Uma rápida leitura em “Rio das Garças” pode comprovar o que está dito acima. O amplo leque de metáforas litúrgicas humaniza e mesmo sacraliza a natureza, que se torna a igreja enquanto o rio, o fiel dessa igreja. Intensificado e transfigurado pela hipertrofia de metáforas e por uma melopéia rica em alusões, o Parnaíba faz-se belo, caudaloso e vívido, mas ainda assim... triste, pois que vive “carpindo suas mágoas”. Como o poeta. Sem incorrer em exageros, o poema pode ser lido como uma alegoria das vicissitudes do “eu”, bastando que no lugar de rio se coloque “eu” e se redirecione a interpretação das metáforas litúrgicas que pontuam o soneto. Dir-se-ia, então, que o poeta fala de si neste soneto e não no rio Parnaíba? Diríamos que fala dos dois, que uma leitura atenta a este e a outros poemas “piauienses” de Da Costa e Silva deve levar em consideração o jogo das forças da mímesis em tensão com a arbitrariedade e a subjetividade da phantasia.

E o Parnaíba de Dobal? Não é preciso muito esforço para se perceber que ele se constitui no avesso do Parnaíba de Da Costa e Silva. E muito embora Dobal se imiscua na descrição do rio – impregnado de memória da infância, o que dá o tom lírico do poema –, ele não faz do texto um meio de confissão de suas vicissitudes. Há na poesia dobalina uma consciência civil, uma convicção de que a poesia é útil à comunidade enquanto manancial, dos mais privilegiados, da memória coletiva – o que o afasta tanto do confessionalismo egocêntrico quanto do intelectualismo formalista. Reside neste ponto uma diferença essencial entre os dois poetas: para Dobal, a poesia é o narrar-cantar do fazedor borgiano; para Da Costa e Silva, é o cantar que se impregna do narrar, porém sem atingir uma síntese dialética.

Na tessera, lembra Bloom (2002, p. 87), o poeta completa dialética e criativamente o seu precursor, “lendo o poema-pai de modo a reter seus termos, mas usando-os em outro sentido, como se o precursor não houvesse ido longe o bastante”. “O Rio”, mantendo elementos do poema-pai, “Rio das Garças”, busca radicalizá-lo arrefecendo o colorido da linguagem e o alto grau de subjetivação.

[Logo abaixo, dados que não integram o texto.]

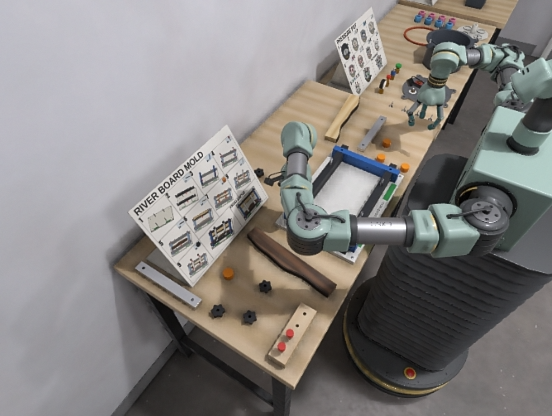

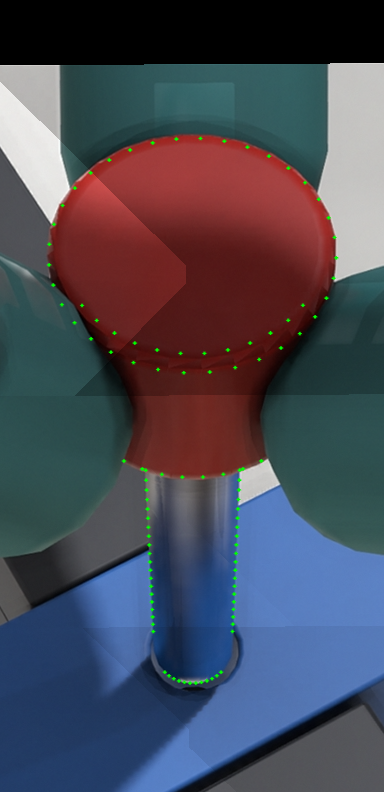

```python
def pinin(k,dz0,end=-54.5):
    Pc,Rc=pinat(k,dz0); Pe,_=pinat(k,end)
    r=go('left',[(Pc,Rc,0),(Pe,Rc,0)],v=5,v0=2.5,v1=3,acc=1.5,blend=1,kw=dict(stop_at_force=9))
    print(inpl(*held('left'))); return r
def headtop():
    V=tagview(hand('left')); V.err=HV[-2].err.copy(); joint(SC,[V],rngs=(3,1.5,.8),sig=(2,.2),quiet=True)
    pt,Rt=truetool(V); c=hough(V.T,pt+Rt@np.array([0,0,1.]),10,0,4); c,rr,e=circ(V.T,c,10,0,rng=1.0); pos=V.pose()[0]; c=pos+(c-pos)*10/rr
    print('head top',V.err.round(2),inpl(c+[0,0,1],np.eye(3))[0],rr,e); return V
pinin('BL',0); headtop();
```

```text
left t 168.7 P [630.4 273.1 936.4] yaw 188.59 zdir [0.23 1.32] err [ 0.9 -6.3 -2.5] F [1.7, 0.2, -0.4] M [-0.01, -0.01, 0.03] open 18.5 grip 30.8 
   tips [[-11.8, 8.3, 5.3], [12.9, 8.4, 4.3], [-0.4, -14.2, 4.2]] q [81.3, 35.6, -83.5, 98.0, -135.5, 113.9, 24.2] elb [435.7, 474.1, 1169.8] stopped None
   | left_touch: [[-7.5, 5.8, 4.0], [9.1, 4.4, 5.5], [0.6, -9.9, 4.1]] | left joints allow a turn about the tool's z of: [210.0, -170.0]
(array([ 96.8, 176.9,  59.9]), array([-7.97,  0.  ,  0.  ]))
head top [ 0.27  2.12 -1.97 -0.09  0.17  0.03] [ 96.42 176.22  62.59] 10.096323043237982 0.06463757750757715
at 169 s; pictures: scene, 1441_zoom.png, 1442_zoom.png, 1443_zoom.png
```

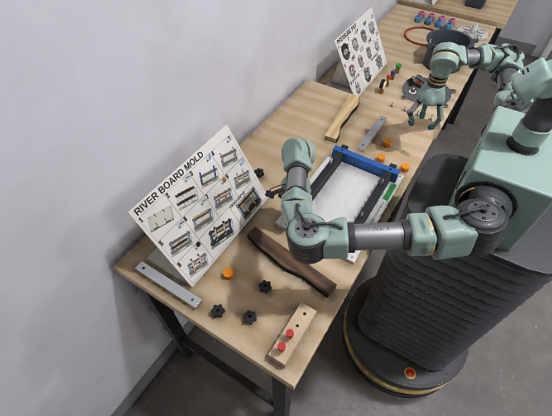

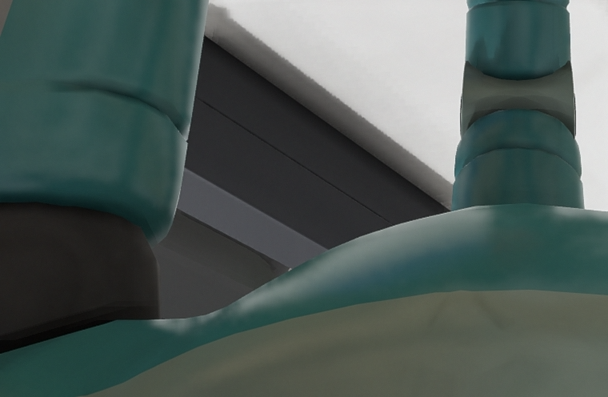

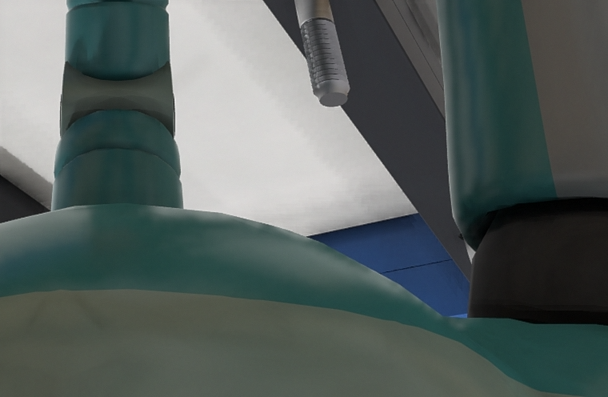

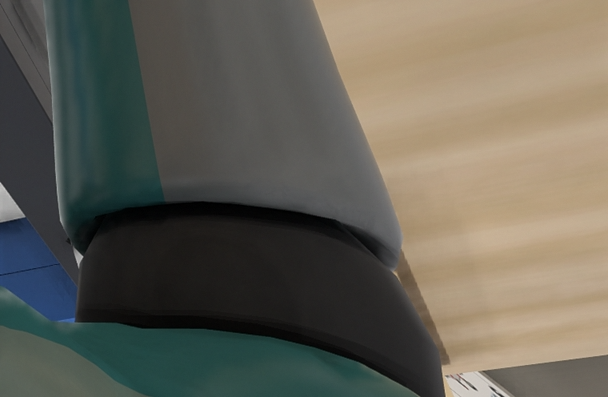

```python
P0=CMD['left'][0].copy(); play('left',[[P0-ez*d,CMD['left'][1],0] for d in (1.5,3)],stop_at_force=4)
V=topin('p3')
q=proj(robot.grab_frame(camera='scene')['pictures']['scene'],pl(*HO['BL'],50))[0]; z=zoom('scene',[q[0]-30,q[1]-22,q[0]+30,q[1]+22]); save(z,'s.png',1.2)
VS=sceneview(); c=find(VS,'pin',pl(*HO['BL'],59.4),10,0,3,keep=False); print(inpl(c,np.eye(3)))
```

O rio “caudaloso” de Da Costa e Silva exigia-lhe uma linguagem igualmente caudalosa; o rio “risco” de H. Dobal só agrega adjetivos magros (esgotado, risco, tatuado, turvo), sintaxe magra (sem torneios que chamem a atenção sobre si), melopéia magra (exata, mas não orquestral).





[3]
A crítica antitética de Bloom não foge ao enredamento que ele denuncia. Ela opera com a redução, já que nele um poema é sempre uma reposta a outro, isto é, um poema se reduz a outro.
[4] Na versão agonística da história da literatura ocidental narrada por Bloom, a noção de poeta forte (strong poet) é basilar. Diz o crítico: “Meu interesse é apenas por poetas fortes, grandes figuras com a persistência de lutar com seus precursores (...). Os talentos fracos idealizam; as figuras de imaginação capaz apropriam-se” (2002, p. 28).
[5] Bloom, contrariando Freud, desconsidera a sublimação, entendendo-a como concessão otimista do pai da psicanálise. Daí considerar o poema como “angústia realizada”, como “a melancolia do poeta por sua falta de prioridade” (2002, p. 54)
[6] A emulação de Dobal com Da Costa e Silva encontra-se não apenas, como supõe a teoria de Bloom, recalcada no inconsciente. Dobal é explícito em documentário produzido por Douglas Machado, ao afirmar que Da Costa fez “belos poemas sobre o Piauí, com motivos piauienses, mas (...) não se pode dizer que seja um poeta piauiense” ao passo ele, Dobal, produz poemas piauienses. Como não sentir, sutilmente implícita na fala de Hindemburgo, a reprimenda do efebo que se desvia do pai-precursor, corrigindo-o criativamente?
[7] Por estamos trabalhando sob a égide de uma teorização psicoestética, não enfatizamos as motivações históricas das diferenças de estilo entre H. Dobal e Da Costa e Silva, que sem dúvida são reais e significativas.